One of the coolest parts of motherhood is observing the changes that happen in your child as s/he grows. But guess who else is changing? You. Countless transitions occur in your own body as you move from months of being a human incubator to recovery and beyond. Just as you carefully guide your child’s development, it’s important to offer yourself extra attention as you navigate postpartum life.
Here are a few tips to keep in mind:
- The hormones that wreak havoc on your body during pregnancy don’t magically disappear after delivery! Be aware that the ligament laxity of pregnancy continues, especially if you’re breastfeeding. This can impact your pelvis, SI joints, and back, causing pain and instability as you lift a carseat, reach into the crib, and get down on the floor to change a diaper. Without proper alignment and muscle strengthening, problems often arise. Flat arches? Yep, you can expect this to continue thanks in part to pregnancy hormones. Properly strengthening the feet is essential to support your body in your breastfeeding days. And, please! If you go running or try plyometrics too soon and it doesn’t feel good, stop! Work on your body’s foundational support first to prevent injury so you can run and jump safely.

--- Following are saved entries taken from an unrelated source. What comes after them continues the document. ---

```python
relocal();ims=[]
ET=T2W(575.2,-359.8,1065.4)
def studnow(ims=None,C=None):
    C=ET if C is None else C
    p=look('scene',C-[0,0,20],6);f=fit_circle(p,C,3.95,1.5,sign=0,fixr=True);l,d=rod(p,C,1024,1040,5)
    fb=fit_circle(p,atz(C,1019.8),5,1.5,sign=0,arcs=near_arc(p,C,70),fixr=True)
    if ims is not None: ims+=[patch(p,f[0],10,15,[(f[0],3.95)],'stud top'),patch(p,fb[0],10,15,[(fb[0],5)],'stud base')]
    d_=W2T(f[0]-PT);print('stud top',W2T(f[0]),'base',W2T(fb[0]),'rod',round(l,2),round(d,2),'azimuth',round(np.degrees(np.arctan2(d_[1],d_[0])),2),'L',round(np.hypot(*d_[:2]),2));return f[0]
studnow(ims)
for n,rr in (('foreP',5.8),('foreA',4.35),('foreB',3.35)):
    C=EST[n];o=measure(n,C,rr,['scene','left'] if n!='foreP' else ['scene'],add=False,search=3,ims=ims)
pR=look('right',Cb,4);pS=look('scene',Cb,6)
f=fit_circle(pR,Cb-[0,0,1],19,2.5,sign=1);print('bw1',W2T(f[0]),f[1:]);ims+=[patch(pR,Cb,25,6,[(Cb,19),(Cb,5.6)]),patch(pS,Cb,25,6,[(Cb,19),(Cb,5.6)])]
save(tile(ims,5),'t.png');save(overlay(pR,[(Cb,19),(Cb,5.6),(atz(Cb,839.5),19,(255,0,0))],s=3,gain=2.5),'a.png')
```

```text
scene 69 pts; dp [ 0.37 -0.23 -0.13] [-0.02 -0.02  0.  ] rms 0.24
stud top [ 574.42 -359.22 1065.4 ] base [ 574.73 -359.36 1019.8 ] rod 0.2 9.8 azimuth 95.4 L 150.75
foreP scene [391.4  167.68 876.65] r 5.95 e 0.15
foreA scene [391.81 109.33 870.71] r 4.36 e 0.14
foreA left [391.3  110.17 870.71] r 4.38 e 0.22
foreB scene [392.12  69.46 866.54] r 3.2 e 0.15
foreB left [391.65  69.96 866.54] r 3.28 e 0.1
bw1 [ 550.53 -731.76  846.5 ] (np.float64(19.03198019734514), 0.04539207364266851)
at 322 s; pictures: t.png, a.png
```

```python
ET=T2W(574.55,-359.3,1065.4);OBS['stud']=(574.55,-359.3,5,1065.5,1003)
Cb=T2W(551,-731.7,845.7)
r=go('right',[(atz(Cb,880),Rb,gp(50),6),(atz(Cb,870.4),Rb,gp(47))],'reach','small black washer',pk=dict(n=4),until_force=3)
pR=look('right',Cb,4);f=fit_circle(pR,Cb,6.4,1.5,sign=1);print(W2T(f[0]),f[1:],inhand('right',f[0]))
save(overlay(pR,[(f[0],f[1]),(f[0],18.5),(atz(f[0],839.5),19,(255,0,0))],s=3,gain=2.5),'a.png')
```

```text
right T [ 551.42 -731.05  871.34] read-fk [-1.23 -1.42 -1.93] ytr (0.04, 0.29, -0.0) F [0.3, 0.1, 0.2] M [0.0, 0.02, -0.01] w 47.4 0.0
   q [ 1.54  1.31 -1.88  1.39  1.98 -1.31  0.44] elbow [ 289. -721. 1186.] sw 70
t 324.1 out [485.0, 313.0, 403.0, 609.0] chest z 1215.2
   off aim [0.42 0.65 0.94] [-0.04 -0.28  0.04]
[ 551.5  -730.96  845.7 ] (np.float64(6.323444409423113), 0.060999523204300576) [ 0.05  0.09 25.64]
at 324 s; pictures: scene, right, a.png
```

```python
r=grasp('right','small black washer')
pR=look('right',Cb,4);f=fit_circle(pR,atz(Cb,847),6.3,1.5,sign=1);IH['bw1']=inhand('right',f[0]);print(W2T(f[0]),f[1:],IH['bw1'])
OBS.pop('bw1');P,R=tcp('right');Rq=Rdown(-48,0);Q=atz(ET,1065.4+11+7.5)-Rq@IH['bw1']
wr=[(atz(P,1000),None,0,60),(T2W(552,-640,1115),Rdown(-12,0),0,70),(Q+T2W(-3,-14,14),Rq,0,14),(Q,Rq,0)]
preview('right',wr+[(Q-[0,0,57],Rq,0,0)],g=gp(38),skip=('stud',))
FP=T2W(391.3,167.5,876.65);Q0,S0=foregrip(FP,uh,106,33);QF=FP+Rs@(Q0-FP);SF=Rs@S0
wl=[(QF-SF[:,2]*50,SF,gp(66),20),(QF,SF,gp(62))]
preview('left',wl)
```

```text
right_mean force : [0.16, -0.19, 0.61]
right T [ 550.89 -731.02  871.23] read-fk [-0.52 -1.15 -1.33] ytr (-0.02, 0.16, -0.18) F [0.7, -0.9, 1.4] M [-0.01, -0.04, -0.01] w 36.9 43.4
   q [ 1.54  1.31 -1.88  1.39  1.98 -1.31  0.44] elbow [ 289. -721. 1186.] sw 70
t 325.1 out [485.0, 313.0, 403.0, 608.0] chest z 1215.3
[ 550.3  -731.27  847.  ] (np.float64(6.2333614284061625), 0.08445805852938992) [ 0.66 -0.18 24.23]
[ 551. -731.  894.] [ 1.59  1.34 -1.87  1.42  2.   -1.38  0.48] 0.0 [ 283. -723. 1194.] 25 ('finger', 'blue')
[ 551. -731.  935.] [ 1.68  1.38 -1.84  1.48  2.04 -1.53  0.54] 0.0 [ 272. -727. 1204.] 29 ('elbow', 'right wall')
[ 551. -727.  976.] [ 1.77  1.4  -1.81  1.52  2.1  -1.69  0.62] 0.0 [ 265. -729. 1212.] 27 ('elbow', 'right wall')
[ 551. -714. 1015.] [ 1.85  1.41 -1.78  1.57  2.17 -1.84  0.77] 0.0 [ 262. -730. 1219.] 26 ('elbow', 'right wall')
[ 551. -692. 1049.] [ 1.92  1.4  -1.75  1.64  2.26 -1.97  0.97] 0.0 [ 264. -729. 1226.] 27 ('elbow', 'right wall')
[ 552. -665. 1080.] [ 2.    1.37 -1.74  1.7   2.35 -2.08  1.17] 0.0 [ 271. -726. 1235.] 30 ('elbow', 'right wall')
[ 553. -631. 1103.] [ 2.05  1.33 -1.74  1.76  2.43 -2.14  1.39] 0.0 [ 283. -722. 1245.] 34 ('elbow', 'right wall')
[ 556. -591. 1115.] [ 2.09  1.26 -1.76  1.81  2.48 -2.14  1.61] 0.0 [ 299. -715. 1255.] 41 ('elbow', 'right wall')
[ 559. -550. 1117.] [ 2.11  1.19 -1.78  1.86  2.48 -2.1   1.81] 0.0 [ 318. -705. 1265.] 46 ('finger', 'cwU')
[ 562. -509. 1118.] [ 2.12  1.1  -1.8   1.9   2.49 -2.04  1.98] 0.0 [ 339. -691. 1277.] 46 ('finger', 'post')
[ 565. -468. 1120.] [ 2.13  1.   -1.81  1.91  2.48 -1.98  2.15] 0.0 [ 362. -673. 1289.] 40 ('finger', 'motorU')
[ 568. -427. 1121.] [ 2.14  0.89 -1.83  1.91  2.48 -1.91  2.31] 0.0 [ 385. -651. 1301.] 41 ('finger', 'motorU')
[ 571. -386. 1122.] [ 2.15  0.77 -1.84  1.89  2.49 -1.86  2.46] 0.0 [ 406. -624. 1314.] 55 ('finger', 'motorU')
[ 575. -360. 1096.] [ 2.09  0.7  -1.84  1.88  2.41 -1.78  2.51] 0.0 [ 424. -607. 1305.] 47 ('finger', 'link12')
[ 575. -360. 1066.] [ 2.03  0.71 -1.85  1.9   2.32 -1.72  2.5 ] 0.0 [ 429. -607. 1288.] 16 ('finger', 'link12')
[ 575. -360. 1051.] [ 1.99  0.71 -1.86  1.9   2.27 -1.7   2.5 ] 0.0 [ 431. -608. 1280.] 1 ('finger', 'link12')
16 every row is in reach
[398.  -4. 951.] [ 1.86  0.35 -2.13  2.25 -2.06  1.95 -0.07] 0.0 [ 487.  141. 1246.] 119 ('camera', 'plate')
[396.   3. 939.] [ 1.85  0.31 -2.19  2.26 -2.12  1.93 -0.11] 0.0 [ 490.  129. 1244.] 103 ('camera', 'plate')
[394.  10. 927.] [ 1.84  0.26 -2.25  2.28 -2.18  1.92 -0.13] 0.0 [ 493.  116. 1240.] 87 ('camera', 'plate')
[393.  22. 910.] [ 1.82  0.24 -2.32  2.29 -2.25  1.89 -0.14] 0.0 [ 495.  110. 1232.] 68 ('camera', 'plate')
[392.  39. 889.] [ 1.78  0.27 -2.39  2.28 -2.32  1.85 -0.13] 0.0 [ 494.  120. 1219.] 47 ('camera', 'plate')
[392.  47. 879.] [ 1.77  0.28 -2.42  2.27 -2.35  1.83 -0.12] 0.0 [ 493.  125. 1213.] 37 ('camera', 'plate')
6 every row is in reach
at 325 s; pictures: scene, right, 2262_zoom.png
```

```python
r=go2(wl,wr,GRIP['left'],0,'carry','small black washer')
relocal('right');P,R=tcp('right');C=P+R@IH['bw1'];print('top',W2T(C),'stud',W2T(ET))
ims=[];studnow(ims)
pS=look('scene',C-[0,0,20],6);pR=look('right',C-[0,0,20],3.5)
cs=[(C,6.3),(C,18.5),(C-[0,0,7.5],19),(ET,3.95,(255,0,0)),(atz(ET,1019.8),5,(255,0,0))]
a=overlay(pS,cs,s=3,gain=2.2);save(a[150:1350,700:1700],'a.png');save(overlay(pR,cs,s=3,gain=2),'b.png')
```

- Kegels are NOT the be-all, end-all to pelvic floor recovery. In fact, too much Kegeling can actually lead to pelvic floor issues like leaking. By holding a Kegel for extended periods or over contracting the pelvic floor, these muscles are unable to lengthen and do their job appropriately when the, ahem, pressure’s on (ex: when sneezing or lifting your baby). Yikes! For prolapse, don’t count on Kegels to hold it all in. There’s more to be done, like pressure management, abdominal recruitment, and breathing strategies. And did you know that problems from a weak pelvic floor can mimic some of the same problems as an overused, tight pelvic floor? (Gasp!) Find a qualified pelvic floor physical therapist to help you determine what’s really going on and guide your recovery. Don’t know where to look? Ask a trusted friend or OBGYN for a recommendation.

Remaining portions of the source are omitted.